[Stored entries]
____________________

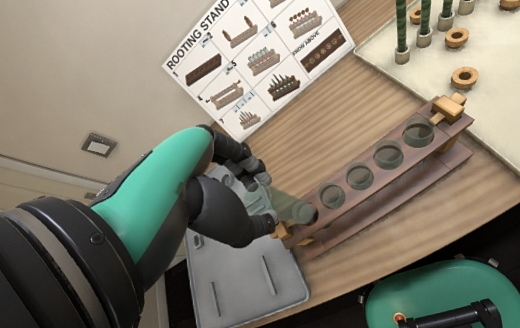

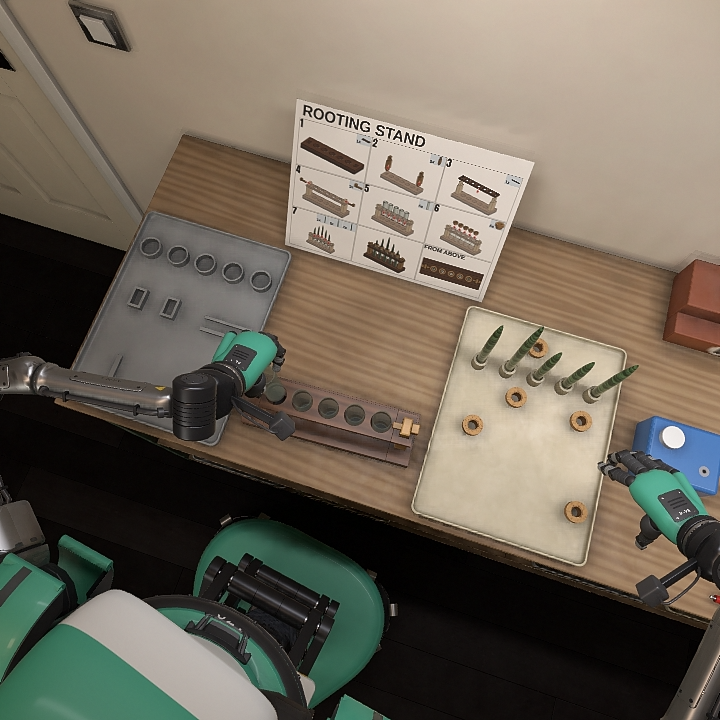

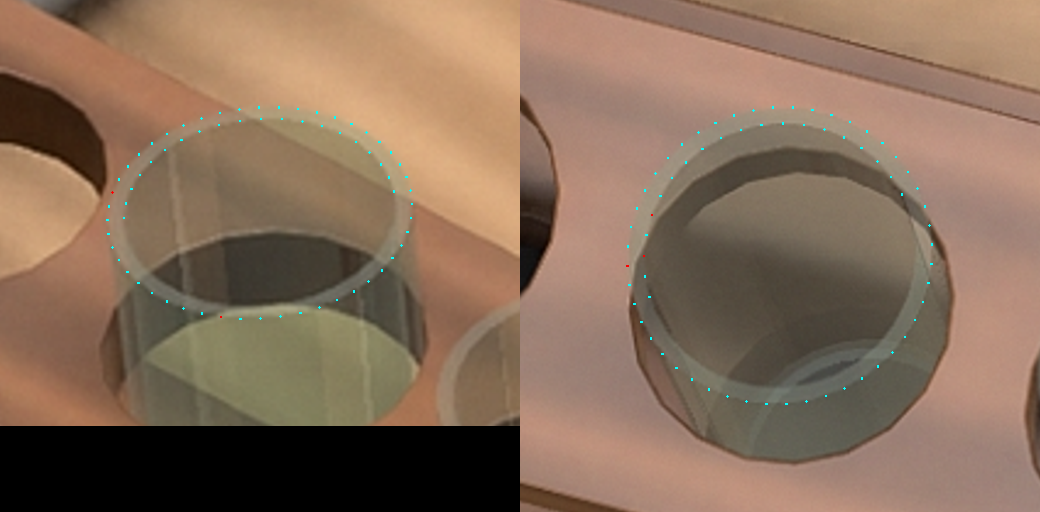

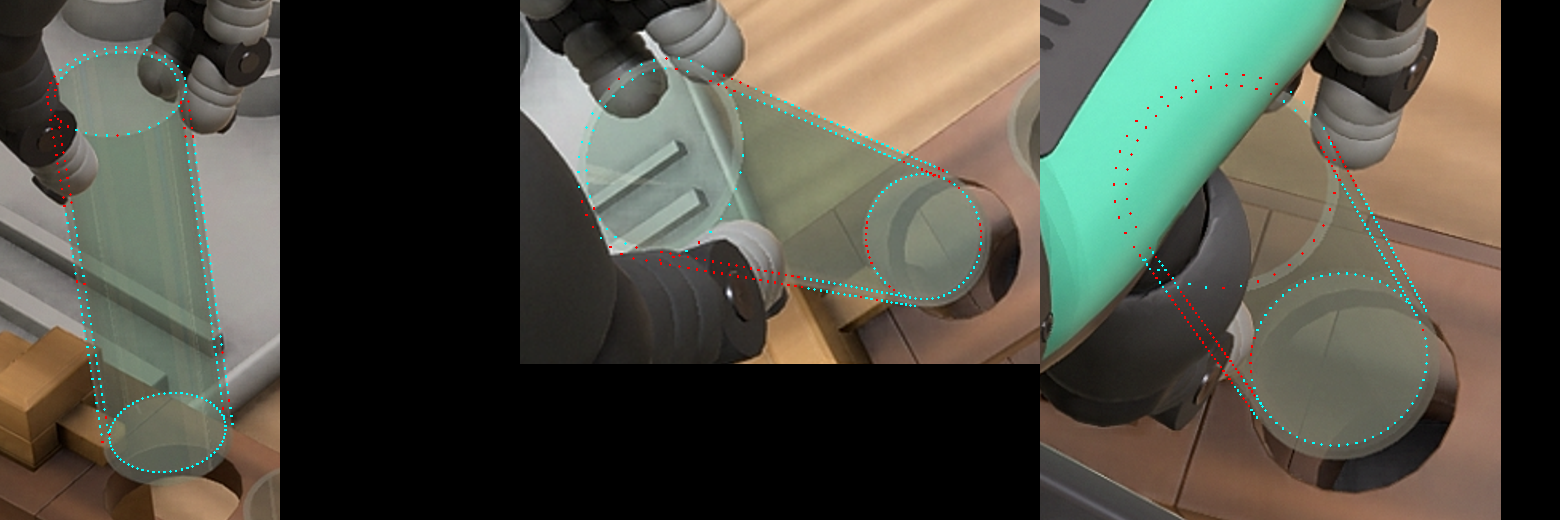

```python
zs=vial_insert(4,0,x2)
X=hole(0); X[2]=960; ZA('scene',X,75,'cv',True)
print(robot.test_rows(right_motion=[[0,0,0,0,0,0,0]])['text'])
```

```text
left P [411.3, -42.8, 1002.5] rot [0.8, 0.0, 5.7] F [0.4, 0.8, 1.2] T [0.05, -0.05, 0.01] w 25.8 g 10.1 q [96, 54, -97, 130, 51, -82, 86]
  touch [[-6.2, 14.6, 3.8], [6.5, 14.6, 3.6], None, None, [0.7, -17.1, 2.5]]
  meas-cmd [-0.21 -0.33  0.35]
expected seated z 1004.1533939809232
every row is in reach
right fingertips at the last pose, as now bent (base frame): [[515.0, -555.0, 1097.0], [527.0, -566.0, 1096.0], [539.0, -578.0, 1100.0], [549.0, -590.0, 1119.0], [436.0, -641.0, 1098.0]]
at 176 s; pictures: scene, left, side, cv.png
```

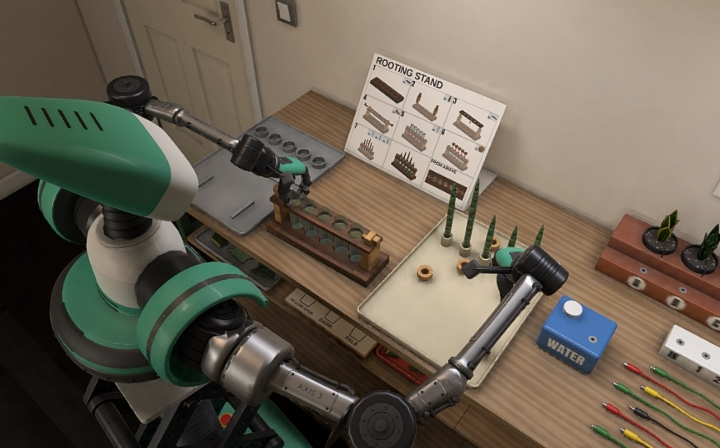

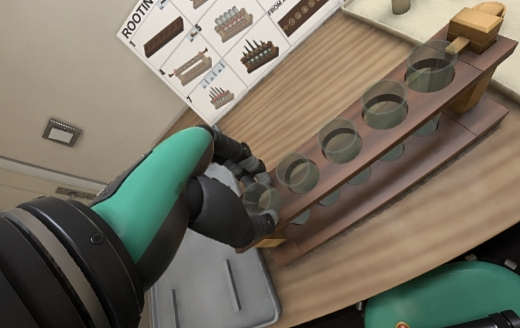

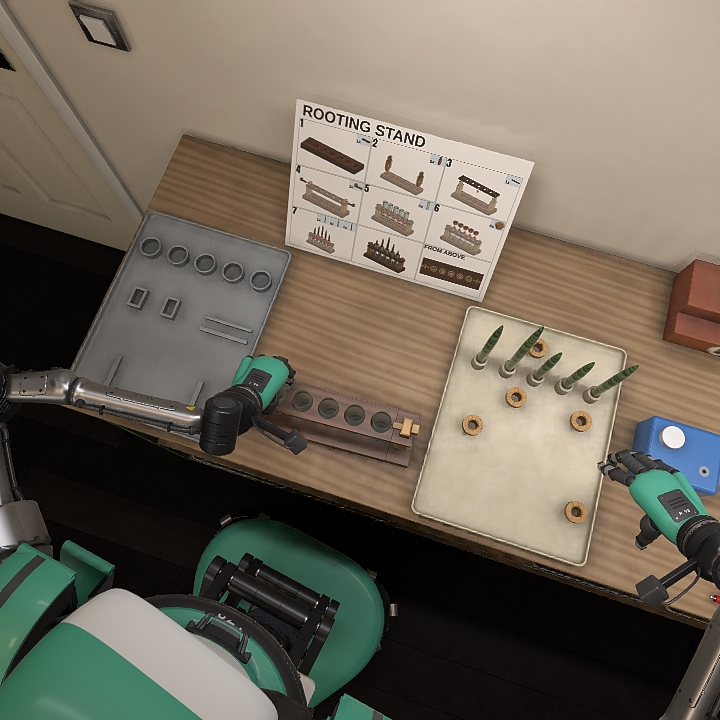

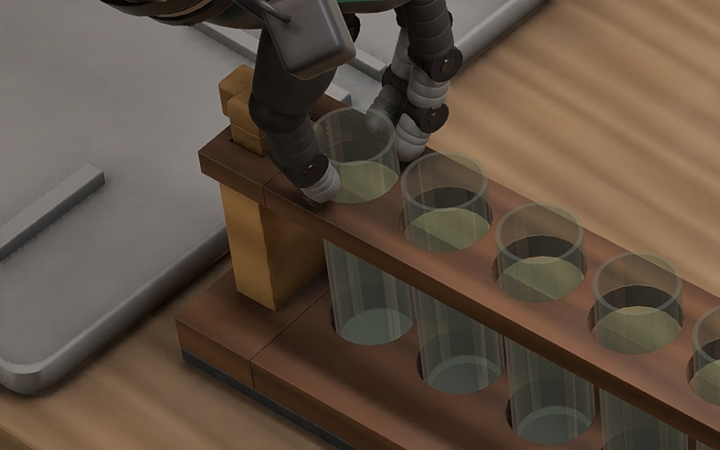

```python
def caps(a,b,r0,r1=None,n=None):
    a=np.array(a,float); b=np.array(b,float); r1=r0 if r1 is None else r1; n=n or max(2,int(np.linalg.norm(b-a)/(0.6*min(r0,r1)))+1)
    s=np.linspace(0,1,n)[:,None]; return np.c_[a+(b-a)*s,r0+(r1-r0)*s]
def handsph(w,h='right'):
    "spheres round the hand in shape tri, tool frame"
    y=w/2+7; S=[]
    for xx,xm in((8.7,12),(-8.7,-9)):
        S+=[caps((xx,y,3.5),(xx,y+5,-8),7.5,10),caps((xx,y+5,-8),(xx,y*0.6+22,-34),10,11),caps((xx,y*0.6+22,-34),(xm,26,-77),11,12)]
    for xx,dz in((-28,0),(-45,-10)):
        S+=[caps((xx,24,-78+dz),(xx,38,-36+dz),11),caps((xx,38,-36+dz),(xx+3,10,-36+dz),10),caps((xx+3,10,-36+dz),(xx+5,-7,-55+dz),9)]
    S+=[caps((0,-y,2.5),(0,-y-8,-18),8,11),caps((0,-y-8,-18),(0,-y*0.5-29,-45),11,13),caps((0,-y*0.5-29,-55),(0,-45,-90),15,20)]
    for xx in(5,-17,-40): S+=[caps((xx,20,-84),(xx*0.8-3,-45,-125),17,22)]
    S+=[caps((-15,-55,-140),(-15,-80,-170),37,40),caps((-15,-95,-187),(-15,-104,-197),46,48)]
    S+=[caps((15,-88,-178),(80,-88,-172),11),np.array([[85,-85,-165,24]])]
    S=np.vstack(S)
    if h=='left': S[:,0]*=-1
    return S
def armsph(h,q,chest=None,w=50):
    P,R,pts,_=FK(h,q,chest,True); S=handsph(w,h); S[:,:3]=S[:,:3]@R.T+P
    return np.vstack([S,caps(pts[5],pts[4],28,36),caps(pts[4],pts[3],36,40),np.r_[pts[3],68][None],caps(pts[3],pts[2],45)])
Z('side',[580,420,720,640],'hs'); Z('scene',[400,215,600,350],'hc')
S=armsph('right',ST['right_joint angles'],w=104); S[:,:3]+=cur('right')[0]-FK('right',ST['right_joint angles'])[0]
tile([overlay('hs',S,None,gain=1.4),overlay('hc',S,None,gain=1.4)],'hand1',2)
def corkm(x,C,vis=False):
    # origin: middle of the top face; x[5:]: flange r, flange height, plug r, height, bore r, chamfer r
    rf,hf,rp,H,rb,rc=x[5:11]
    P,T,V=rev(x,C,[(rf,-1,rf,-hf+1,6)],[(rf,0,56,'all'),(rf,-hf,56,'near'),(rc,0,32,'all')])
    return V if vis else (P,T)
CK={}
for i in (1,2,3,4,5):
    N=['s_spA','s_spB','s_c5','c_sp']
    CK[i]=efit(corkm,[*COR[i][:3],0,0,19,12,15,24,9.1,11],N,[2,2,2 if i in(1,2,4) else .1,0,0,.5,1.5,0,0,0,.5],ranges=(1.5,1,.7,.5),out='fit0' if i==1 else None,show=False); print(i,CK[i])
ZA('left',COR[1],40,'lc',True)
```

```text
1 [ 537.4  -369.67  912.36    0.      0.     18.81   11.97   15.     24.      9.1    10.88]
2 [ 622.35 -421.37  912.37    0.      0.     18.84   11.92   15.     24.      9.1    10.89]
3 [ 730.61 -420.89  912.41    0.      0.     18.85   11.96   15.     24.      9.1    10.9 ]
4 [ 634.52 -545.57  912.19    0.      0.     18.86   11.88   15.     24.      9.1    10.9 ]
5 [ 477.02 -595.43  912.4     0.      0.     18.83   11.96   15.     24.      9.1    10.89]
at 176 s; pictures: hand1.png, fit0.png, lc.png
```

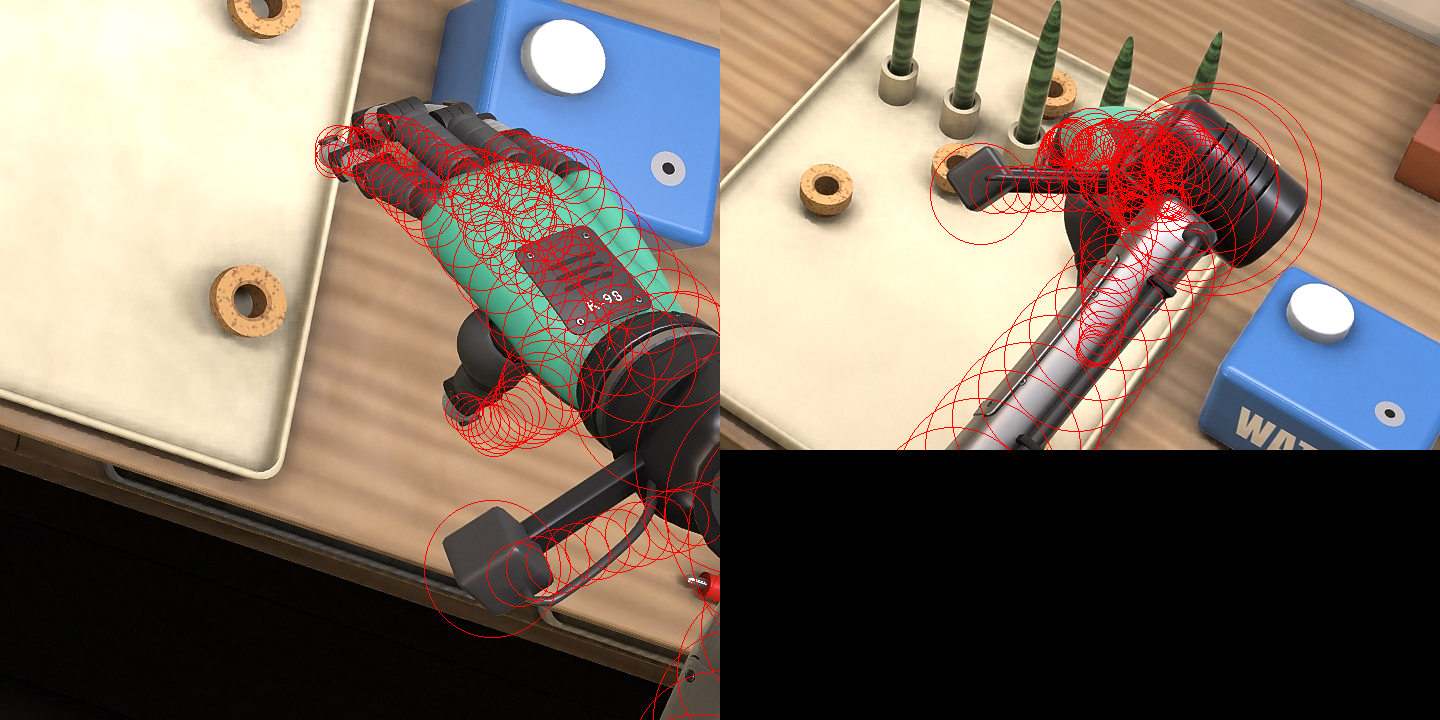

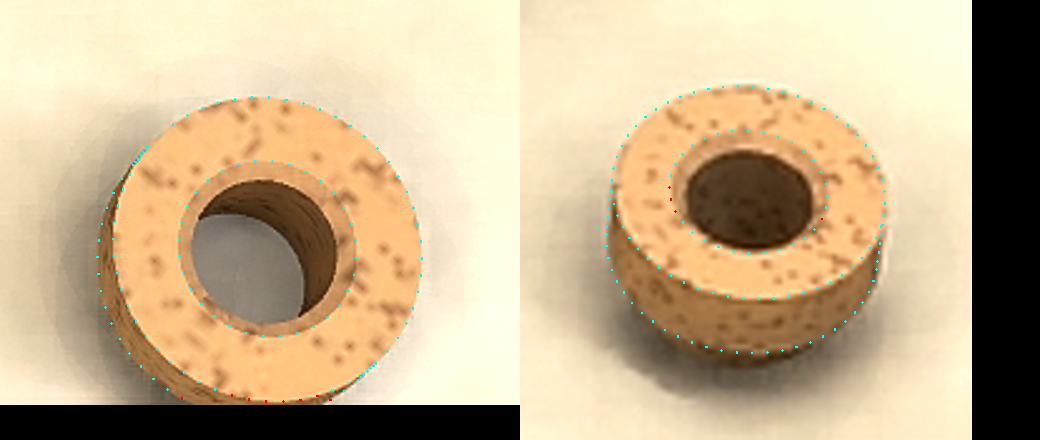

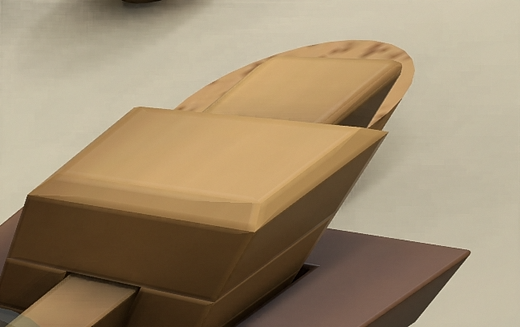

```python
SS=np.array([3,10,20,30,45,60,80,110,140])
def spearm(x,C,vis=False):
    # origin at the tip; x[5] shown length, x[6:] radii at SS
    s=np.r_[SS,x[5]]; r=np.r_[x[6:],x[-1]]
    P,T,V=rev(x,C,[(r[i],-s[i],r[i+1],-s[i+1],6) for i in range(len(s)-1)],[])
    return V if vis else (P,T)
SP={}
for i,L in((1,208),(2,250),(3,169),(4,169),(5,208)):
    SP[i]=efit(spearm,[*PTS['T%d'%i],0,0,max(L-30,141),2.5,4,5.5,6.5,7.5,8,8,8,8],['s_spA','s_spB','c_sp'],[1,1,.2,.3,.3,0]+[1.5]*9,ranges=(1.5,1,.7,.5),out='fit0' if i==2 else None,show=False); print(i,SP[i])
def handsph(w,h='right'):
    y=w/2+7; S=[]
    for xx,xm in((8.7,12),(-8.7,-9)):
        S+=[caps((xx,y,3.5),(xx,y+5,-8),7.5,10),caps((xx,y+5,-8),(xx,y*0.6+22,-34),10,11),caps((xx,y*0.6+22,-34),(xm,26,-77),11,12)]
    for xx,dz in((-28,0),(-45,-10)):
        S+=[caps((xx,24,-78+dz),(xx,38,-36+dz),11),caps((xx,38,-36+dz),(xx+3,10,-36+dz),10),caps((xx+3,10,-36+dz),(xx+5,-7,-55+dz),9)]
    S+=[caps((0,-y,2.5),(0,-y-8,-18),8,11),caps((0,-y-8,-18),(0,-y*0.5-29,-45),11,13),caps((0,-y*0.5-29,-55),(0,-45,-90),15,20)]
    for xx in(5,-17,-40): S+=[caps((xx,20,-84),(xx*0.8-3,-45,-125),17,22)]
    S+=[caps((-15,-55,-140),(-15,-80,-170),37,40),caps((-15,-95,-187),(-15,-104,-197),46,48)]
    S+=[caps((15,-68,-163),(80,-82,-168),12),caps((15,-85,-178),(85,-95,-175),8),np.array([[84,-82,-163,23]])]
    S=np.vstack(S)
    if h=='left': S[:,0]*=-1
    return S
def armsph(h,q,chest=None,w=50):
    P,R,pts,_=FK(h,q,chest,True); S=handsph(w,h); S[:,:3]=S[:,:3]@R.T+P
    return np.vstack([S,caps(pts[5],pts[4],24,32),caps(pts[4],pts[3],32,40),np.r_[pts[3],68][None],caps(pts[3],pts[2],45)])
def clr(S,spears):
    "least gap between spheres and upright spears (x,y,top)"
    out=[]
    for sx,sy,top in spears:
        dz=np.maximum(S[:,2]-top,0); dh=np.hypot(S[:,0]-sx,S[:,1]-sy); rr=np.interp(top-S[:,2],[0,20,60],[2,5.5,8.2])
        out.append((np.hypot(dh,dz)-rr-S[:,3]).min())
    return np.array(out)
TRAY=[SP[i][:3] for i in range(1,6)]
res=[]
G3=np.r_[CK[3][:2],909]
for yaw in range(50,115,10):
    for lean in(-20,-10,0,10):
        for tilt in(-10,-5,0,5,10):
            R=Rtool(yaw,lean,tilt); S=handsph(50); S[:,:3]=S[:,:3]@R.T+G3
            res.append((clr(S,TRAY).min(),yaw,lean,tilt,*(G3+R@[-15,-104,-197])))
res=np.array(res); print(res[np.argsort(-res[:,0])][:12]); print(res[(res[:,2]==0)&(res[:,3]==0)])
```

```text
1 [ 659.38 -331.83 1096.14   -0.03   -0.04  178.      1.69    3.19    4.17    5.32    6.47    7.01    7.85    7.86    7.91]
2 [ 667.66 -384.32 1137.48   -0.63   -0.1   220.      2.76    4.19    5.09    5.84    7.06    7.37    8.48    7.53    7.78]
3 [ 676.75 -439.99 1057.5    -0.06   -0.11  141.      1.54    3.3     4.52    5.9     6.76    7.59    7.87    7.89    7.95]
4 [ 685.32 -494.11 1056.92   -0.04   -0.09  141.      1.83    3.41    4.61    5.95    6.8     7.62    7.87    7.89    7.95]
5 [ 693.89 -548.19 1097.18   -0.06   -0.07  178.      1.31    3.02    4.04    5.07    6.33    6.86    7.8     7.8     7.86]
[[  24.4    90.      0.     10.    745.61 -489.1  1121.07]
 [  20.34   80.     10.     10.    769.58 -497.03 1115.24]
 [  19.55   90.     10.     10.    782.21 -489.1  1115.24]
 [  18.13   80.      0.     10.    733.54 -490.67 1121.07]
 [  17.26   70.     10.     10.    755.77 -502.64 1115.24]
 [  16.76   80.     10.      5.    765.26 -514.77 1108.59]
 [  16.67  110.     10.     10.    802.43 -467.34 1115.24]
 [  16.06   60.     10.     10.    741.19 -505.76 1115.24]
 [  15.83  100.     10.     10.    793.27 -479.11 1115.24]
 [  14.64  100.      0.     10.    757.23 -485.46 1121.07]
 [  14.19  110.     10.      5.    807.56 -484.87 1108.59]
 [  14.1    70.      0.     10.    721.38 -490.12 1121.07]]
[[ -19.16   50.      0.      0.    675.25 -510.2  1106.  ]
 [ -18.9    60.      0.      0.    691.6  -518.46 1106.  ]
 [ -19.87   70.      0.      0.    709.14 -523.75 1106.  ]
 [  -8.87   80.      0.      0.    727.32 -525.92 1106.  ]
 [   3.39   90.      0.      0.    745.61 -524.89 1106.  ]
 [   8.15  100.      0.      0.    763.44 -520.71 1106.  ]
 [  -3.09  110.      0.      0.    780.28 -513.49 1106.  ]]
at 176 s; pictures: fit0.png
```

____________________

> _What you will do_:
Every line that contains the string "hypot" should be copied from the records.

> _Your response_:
        dz=np.maximum(S[:,2]-top,0); dh=np.hypot(S[:,0]-sx,S[:,1]-sy); rr=np.interp(top-S[:,2],[0,20,60],[2,5.5,8.2])
        out.append((np.hypot(dh,dz)-rr-S[:,3]).min())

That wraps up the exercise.